Presiden Filipina Rodrigo Duterte hari Minggu (5/2) mengingatkan pasukan militernya siap melawan lewat serangan udara dan ofensif baru jika pemberontak komunis melancarkan serangan setelah kedua pihak sepakat menyudahi gencatan senjata, dan ia mengumumkan disudahinya pembicaraan damai dengan gerilyawan.
Berbicara dalam konferensi pers, Duterte yang menyebut gerilyawan sebagai "teroris", menyesalkan ketika kemajuan selama beberapa bulan yang dicapai dalam perundingan yang dimediasi Norwegia dengan cepat berubah menjadi aksi kekerasan, di mana grilyawan Tentara Rakyat Baru membunuh enam tentara dan menculik dua lainnya dalam aksi kekerasan yang menimbulkan kemarahan presiden.
"Bagi saya tampaknya teroris ini ingin perang selama 50 tahun lagi, untuk membunuh warga Filipina," ujar Duterte pada wartawan setelah menghadiri pemakaman tiga dari enam tentara di bagian selatan kota Cagayan de Oro.
"Saya tidak ingin melakukan aksi kekerasan, tetapi jika itu yang mereka pilih, baiklah kita penuhi," ujar presiden yang dikenal kerap bicara keras itu. "Dengan diakhirinya gencatan senjata, mereka bisa memulai serangan dan kita bersiap menggunakan aset yang ada. Kita punya begitu banyak pesawat terbang, ada juga pesawat tempur. Saya akan jatuhkan semua bom," tambahnya.

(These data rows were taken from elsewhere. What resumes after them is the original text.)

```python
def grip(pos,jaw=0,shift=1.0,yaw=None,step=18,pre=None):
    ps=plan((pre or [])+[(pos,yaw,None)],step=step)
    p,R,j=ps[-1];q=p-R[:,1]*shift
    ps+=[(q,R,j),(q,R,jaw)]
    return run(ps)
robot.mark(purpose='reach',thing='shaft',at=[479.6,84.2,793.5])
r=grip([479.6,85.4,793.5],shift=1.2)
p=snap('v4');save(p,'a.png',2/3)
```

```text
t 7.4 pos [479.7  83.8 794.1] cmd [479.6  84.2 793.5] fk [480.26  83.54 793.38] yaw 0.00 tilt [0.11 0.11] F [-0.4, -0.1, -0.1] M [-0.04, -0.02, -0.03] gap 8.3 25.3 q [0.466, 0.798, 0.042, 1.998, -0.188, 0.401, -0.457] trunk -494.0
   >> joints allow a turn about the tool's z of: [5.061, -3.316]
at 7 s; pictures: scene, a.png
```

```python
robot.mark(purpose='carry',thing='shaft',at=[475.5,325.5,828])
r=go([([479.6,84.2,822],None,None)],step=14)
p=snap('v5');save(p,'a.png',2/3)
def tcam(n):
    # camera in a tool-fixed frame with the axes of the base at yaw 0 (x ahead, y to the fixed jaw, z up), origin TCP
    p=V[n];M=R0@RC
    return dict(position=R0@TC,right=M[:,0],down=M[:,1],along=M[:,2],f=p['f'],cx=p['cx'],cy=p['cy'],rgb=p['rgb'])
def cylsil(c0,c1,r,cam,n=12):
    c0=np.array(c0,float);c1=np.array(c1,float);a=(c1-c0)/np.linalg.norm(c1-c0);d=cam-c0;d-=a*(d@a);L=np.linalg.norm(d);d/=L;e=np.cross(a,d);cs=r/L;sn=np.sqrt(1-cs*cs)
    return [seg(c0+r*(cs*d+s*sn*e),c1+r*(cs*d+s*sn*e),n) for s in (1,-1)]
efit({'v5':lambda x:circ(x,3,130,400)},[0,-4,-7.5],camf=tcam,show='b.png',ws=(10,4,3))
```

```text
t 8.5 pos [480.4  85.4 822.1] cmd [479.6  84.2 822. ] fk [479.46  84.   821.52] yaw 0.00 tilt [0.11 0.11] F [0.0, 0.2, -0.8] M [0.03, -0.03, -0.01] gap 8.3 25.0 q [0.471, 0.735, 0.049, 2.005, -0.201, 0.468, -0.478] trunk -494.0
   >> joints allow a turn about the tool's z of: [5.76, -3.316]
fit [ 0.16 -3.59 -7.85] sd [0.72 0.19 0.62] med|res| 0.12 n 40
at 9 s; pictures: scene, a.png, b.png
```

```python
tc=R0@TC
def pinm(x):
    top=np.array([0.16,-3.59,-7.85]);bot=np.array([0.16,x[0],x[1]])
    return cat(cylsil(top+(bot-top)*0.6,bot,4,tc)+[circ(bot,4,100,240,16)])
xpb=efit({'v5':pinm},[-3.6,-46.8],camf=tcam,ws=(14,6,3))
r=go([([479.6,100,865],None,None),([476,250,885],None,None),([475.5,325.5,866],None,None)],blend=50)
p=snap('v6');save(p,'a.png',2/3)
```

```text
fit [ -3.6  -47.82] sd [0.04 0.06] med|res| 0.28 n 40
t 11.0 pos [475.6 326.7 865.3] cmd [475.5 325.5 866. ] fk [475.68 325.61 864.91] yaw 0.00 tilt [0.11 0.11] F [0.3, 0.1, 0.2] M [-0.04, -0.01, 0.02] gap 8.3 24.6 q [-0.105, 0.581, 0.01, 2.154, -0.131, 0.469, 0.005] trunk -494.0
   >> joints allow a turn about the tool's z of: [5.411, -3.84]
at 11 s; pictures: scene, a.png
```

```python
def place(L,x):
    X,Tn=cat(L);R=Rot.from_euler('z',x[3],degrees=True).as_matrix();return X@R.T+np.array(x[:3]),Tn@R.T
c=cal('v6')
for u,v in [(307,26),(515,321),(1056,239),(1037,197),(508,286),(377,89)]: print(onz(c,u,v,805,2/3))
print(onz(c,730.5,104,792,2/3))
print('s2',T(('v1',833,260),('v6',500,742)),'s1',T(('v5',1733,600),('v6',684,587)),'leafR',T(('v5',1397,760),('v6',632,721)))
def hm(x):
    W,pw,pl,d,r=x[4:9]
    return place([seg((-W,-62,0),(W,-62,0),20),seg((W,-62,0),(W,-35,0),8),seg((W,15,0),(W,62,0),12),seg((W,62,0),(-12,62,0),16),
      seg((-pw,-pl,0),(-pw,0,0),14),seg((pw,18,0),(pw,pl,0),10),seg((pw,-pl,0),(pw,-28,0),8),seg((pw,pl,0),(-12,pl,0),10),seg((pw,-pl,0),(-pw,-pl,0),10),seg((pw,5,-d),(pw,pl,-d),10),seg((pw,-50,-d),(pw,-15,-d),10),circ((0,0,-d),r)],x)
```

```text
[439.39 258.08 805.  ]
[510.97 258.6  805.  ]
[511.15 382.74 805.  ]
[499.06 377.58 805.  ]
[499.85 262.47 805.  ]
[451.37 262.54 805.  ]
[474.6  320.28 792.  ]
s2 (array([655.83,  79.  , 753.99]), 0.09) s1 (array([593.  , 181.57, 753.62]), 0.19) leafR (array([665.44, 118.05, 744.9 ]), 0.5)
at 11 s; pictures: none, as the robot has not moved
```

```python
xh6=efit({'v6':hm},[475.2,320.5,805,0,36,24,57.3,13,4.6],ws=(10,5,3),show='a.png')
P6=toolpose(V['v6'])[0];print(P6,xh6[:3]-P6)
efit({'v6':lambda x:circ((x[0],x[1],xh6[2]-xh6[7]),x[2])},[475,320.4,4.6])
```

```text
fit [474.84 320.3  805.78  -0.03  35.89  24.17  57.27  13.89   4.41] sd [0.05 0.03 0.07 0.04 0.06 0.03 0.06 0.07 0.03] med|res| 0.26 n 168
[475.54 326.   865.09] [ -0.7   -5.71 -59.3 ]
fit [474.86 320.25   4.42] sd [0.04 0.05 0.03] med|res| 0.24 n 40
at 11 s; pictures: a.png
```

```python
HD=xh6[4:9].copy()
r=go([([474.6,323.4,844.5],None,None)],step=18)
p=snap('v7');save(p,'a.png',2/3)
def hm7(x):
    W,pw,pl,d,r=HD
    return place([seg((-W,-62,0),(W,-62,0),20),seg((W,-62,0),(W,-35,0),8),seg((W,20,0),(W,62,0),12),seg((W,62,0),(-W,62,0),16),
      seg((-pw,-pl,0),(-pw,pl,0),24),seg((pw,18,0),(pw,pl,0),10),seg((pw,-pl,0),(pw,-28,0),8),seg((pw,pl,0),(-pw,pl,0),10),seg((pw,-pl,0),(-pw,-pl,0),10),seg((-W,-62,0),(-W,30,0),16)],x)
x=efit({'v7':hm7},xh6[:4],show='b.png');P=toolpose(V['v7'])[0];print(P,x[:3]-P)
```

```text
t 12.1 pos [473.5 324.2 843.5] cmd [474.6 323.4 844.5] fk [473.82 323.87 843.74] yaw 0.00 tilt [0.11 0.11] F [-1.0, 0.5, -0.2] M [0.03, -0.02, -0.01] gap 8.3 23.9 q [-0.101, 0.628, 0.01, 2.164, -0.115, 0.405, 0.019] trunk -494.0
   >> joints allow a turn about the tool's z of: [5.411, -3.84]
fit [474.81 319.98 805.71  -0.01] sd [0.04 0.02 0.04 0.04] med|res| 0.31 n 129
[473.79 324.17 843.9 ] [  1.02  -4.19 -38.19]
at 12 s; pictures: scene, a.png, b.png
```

Jum'at lalu (3/2) Duterte mencabut gencatan senjata yang sudah berlangsung selama enam bulan antara pemerintah dan gerilyawan dan memerintahkan tentara supaya bersiap menggelar pertempuran baru. Sebelumnya para gerilyawan mengabaikan gencatan senjata itu dengan menyerang dan membunuh enam tentara. Duterte dengan marah mengatakan sebagian tentara yang tewas itu dibunuh dengan kejam.
Gerilyawan belum menanggapi pernyataan Duterte tersebut. [em/jm]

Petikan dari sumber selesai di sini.